Mumsnet has not checked the qualifications of anyone posting here. If you need help urgently or expert advice, please see our domestic violence webguide and/or relationships webguide. Many Mumsnetters experiencing domestic abuse have found this thread helpful: Listen up, everybody

OW or OM - are they still together, did it last?

167 replies

CookieDoughKid · 19/09/2023 22:41

My dh left me for someone 17 years his junior. We’d been together 17 years with 2 teens. He cheated on me for a year but I’m unaware of any other previous infidelities. He is now buying a house with her.

im intrigued as to whether these relationships work, if you were the OW or OM how long did you last, are you still together, was it worth it? And if you are neither, do you know if couples that started out this way and stood the test of time?

OP posts:
BalancedDivorcee · 20/09/2023 11:05

CookieDoughKid · 20/09/2023 05:00

Thats why I don’t believe my friends who say my Dh’s relationship won’t last. If anything I think it is really set up to last because they met each other in a professional work capacity and because she’s 31, he’s promised her more children and the fact my dh has demonstrated he can do long standing commitments. That’s why I think it’s important to try and forgive and move on. Don’t stand in the way of him pursuing happiness and for my children, be that role model where I show that breakups don’t define your happiness. I’m in a lot of pain…..but need to let this go and try get over him asap.

My father left my mom and then ended up, after the break but fairly quickly after the break, living with another woman whom he later married. She was younger and everything went swimmingly until she inevitably wanted children. He did not and then the infidelity between them BOTH started. So yes, it lasted(ish) but not forever.

Beaverbridge · 20/09/2023 11:35

Ex left me for OW who was his ex from back in the day. Slugged it out with her for nearly 25 years then he got caught messaging another female. OW number 1 threw him out, he lived with Oaw number 2 for 4 months then she put him out cos it affected her benefits!. (Obvs discovered what he was like). Moved back to OW number 1 but raked about on dating sites till he found one with a house!!!. Probably still looking for another sicker.

rumnraisinrocks · 20/09/2023 11:41

My Mum had an affair while married to my Dad. It came out and my parents remained together for a while, as did OM and his wife.
Each couple split a while later, living seperately. Mum and OM resumed their relationship and are together 20 years later. Squabbles and ups and downs like any marriage but generally very happy together

millymog11 · 20/09/2023 11:43

OP you will get a lot of replies from people with a vested interest in the scenario described so you will not get an objective cross section giving insight into likely longevity or otherwise in your situation. (note I have said longevity and not "happiness" of the relationship in question).

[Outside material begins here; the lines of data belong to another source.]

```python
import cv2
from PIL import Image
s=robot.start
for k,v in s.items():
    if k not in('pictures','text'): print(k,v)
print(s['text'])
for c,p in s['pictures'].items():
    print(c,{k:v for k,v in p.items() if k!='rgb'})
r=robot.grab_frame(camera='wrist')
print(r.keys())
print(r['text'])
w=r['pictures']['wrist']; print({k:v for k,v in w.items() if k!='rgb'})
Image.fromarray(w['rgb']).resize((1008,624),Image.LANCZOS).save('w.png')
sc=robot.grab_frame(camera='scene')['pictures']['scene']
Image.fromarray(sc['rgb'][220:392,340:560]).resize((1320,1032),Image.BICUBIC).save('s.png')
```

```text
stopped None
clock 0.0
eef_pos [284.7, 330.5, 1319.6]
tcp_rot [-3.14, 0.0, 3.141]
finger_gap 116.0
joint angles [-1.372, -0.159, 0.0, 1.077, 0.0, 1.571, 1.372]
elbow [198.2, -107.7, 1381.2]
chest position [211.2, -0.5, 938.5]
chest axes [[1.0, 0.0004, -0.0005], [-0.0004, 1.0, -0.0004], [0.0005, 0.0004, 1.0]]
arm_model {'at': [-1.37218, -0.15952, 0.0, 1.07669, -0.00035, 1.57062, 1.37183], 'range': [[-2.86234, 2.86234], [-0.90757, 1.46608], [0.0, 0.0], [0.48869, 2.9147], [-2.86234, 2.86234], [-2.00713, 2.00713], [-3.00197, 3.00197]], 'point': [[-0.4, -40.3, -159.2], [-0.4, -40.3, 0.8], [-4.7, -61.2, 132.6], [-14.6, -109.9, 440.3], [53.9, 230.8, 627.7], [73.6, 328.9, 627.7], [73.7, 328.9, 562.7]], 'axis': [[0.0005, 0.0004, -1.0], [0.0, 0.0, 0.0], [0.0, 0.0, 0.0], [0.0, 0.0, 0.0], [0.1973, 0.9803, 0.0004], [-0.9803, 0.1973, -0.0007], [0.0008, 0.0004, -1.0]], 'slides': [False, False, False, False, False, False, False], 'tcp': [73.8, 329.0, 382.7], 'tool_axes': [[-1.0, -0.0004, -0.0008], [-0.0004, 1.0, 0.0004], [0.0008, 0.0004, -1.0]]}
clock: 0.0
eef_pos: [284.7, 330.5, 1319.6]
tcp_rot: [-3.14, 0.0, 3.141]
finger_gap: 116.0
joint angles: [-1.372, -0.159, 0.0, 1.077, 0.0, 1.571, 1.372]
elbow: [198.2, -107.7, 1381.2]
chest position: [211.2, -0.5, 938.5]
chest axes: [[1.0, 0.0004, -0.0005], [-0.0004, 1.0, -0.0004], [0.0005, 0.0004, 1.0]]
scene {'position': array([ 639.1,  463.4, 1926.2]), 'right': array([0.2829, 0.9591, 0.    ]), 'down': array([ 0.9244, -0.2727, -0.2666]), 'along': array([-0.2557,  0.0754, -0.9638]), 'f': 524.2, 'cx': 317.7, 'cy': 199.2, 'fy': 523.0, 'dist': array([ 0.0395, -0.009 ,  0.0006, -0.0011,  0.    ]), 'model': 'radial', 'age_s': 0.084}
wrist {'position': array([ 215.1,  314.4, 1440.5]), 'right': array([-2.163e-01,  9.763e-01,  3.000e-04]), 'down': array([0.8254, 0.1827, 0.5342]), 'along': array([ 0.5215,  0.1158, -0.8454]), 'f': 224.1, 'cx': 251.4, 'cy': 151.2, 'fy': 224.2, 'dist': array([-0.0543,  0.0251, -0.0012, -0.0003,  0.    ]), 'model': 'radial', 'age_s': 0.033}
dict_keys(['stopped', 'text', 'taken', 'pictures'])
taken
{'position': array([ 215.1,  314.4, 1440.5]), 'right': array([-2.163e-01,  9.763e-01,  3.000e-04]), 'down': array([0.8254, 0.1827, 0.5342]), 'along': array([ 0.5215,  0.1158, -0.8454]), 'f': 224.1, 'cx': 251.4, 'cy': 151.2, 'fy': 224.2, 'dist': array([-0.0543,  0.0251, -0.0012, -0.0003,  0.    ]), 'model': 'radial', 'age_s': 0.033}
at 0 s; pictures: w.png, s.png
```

What I have observed is a lot of examples of what previous posters have described, namely the departing spouse does actually know deep down (however much it appears they don't or they hide it / deny it to themselves) the utter and total devastation they have walked away from.
This acts as a massive catalyst for bloody well staying in the new relationship they are now in whether or not they or the person they are now in a relationship with are indeed happy or it was all they anticipated it would be.
Both the spouse and the OM / OW feel this conspiratorial urge to stick together, sometimes but not always fueled by other people saying things like "you made your bed you lie in it".

Also these types of relationships are fueled by the kind of things relationships which don't start as an affair are not fuelled by.
For example, where there is a large age gap (as there is in your case and there often is with married men running off with younger (10 years plus younger)) women, there is often a very obvious almost cringe attraction of older person has money, stability, status, and (if he is a man) the means and track record to have babies and pay for expensive luxuries. This is often what the younger partner wants. Or the only thing the younger partner wants.
Those factors of attraction can go on for years and years and often decades. It is not a love story, it is a mutual transactional understanding which binds two people together for a very long time.

Expect that new relationship to last a very long time or maybe forever. But it is very different (i want to say cynical/transactional but there is probably a better word for it ) type of relationships if it started as an affair

Thepossibility · 20/09/2023 11:53

My dad is still with my mum's ex friend 30 years later.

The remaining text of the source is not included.